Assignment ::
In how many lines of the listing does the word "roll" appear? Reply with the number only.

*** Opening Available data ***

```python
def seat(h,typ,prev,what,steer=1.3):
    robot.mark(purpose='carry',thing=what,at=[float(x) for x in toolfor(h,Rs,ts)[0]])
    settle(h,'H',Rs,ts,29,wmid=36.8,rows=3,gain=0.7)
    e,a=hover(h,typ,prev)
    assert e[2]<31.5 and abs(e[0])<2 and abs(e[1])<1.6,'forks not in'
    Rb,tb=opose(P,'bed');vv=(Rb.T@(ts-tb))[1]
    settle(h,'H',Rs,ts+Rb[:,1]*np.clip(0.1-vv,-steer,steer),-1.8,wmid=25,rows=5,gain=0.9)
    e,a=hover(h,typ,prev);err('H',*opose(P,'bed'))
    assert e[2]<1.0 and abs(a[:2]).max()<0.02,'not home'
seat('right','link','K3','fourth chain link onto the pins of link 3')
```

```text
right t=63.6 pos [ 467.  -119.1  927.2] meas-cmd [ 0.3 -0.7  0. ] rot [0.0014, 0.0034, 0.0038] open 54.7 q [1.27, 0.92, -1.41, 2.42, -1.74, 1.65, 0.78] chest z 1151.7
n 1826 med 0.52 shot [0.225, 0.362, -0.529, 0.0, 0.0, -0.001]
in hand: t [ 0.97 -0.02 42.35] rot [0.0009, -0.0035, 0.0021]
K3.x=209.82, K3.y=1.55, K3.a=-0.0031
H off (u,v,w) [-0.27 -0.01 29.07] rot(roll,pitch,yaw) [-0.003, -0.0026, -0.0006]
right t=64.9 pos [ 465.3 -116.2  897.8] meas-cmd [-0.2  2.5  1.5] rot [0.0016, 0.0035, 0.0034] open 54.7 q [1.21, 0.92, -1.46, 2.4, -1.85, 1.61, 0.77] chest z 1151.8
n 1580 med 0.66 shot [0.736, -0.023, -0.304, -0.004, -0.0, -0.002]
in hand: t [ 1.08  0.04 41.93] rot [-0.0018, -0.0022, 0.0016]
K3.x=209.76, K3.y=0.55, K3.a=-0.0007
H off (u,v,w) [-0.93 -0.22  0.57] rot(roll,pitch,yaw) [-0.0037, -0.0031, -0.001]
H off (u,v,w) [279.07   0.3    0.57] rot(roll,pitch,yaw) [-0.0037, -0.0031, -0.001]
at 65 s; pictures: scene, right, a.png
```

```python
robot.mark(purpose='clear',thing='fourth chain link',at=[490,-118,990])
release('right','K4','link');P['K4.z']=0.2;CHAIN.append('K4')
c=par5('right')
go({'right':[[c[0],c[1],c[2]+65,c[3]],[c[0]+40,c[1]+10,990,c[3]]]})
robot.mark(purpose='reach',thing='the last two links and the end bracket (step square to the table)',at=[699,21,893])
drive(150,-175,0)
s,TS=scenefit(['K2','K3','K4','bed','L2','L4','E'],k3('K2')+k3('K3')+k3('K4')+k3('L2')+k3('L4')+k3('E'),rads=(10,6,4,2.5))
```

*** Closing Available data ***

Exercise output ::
3